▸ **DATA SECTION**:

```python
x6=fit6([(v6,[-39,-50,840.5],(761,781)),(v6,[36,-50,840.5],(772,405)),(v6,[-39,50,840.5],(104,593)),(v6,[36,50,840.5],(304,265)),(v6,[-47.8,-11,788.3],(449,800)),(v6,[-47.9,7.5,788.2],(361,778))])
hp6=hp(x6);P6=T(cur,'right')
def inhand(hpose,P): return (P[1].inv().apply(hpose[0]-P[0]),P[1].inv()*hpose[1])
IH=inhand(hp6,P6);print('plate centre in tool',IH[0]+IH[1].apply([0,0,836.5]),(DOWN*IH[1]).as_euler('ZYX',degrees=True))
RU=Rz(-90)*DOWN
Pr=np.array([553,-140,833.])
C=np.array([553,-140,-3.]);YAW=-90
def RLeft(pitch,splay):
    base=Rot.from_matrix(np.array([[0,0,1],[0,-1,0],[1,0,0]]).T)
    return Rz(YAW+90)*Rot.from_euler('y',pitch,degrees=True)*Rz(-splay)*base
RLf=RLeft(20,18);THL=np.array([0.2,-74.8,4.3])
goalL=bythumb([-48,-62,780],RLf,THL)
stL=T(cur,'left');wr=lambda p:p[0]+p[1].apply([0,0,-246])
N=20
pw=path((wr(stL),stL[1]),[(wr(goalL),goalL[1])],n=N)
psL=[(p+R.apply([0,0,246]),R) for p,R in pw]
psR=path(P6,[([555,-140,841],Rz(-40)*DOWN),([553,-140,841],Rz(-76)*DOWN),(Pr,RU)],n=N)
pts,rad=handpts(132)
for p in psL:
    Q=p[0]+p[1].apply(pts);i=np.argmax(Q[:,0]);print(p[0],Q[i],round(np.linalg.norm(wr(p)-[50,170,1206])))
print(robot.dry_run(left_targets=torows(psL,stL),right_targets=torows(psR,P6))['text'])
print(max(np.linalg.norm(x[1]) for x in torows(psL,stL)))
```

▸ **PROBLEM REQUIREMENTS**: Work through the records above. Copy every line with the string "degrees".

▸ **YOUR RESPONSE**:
IH=inhand(hp6,P6);print('plate centre in tool',IH[0]+IH[1].apply([0,0,836.5]),(DOWN*IH[1]).as_euler('ZYX',degrees=True))
    return Rz(YAW+90)*Rot.from_euler('y',pitch,degrees=True)*Rz(-splay)*base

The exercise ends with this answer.